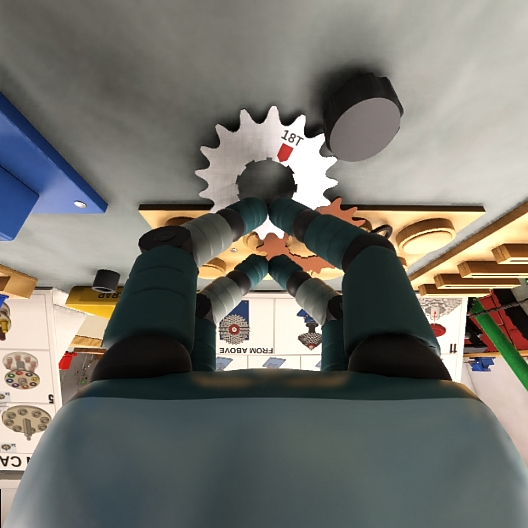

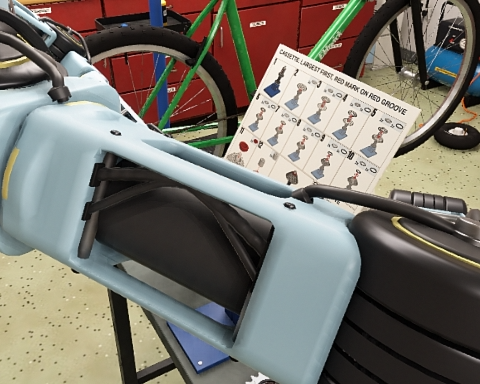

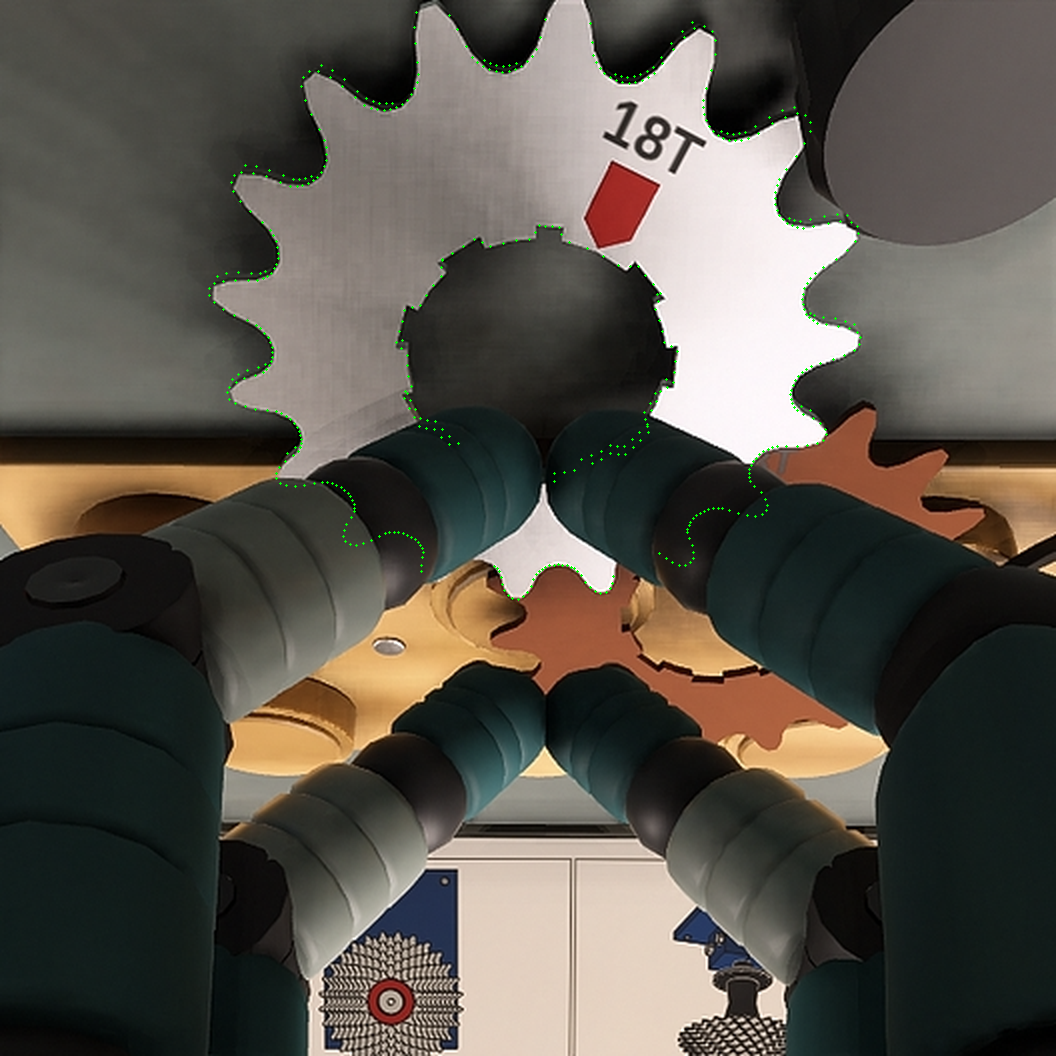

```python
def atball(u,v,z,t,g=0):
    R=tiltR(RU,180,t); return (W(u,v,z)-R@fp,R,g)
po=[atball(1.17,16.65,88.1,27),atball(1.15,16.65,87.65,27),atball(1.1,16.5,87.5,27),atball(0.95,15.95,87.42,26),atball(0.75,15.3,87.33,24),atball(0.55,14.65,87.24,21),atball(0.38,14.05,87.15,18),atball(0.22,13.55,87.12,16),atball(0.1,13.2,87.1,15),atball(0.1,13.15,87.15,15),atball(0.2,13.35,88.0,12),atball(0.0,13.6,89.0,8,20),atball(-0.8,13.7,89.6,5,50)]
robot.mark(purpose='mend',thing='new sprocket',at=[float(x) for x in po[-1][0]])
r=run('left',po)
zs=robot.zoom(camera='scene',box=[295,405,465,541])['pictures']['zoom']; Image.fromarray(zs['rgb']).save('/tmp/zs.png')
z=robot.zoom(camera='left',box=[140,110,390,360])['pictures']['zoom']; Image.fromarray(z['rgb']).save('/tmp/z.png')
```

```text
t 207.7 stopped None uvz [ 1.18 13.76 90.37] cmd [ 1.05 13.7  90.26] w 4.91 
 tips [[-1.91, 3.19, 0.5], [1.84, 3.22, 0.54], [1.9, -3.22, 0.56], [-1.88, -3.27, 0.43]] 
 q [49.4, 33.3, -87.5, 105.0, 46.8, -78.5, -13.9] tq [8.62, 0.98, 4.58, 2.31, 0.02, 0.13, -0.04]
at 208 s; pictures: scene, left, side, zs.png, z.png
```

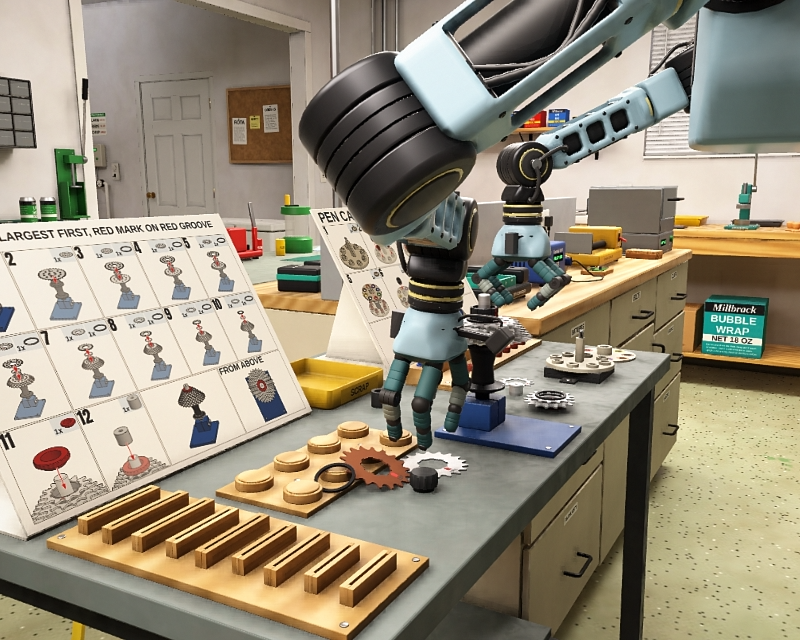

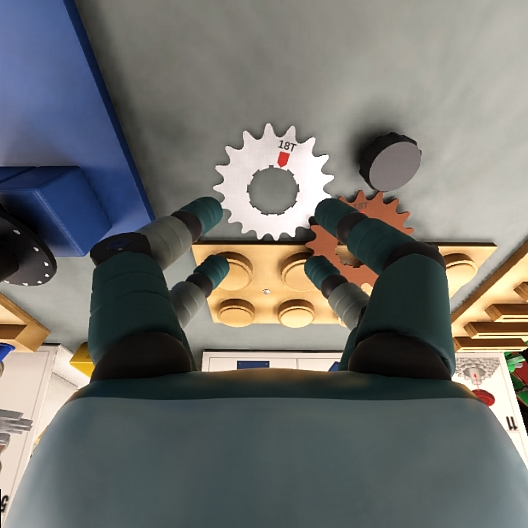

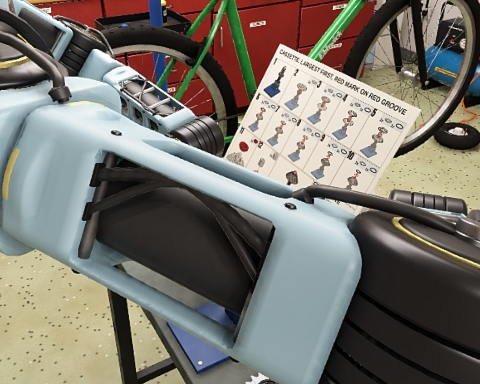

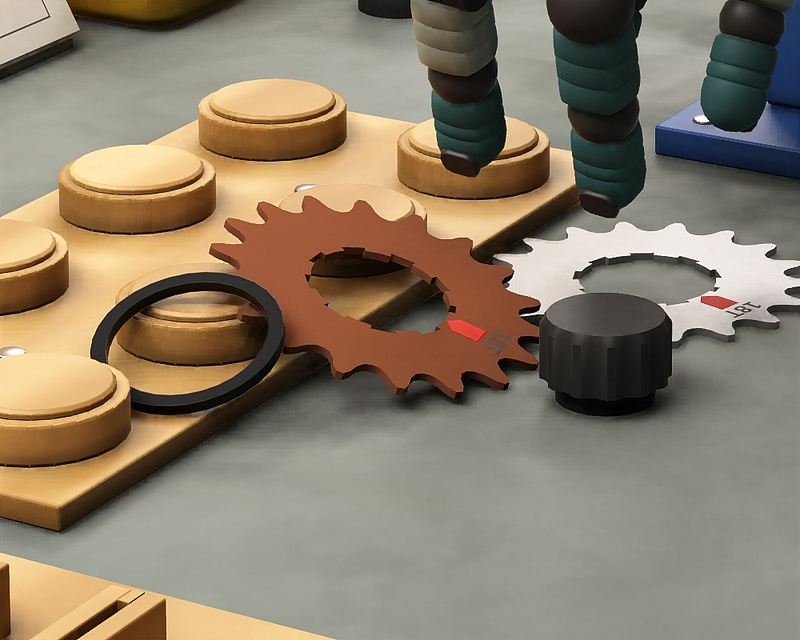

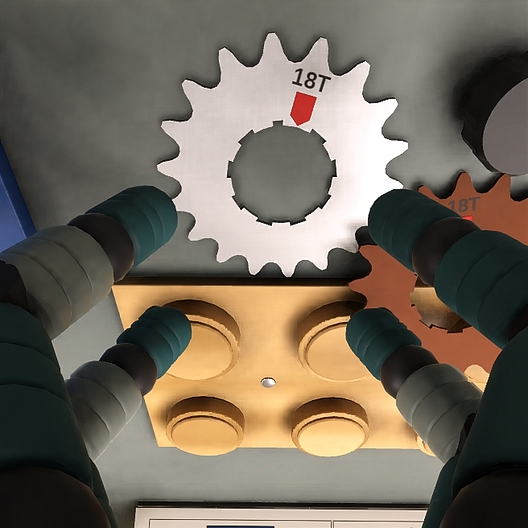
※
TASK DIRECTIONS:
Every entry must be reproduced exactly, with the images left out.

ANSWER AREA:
```python
def atball(u,v,z,t,g=0):
    R=tiltR(RU,180,t); return (W(u,v,z)-R@fp,R,g)
po=[atball(1.17,16.65,88.1,27),atball(1.15,16.65,87.65,27),atball(1.1,16.5,87.5,27),atball(0.95,15.95,87.42,26),atball(0.75,15.3,87.33,24),atball(0.55,14.65,87.24,21),atball(0.38,14.05,87.15,18),atball(0.22,13.55,87.12,16),atball(0.1,13.2,87.1,15),atball(0.1,13.15,87.15,15),atball(0.2,13.35,88.0,12),atball(0.0,13.6,89.0,8,20),atball(-0.8,13.7,89.6,5,50)]
robot.mark(purpose='mend',thing='new sprocket',at=[float(x) for x in po[-1][0]])
r=run('left',po)
zs=robot.zoom(camera='scene',box=[295,405,465,541])['pictures']['zoom']; Image.fromarray(zs['rgb']).save('/tmp/zs.png')
z=robot.zoom(camera='left',box=[140,110,390,360])['pictures']['zoom']; Image.fromarray(z['rgb']).save('/tmp/z.png')
```

```text
t 207.7 stopped None uvz [ 1.18 13.76 90.37] cmd [ 1.05 13.7  90.26] w 4.91 
 tips [[-1.91, 3.19, 0.5], [1.84, 3.22, 0.54], [1.9, -3.22, 0.56], [-1.88, -3.27, 0.43]] 
 q [49.4, 33.3, -87.5, 105.0, 46.8, -78.5, -13.9] tq [8.62, 0.98, 4.58, 2.31, 0.02, 0.13, -0.04]
at 208 s; pictures: scene, left, side, zs.png, z.png
```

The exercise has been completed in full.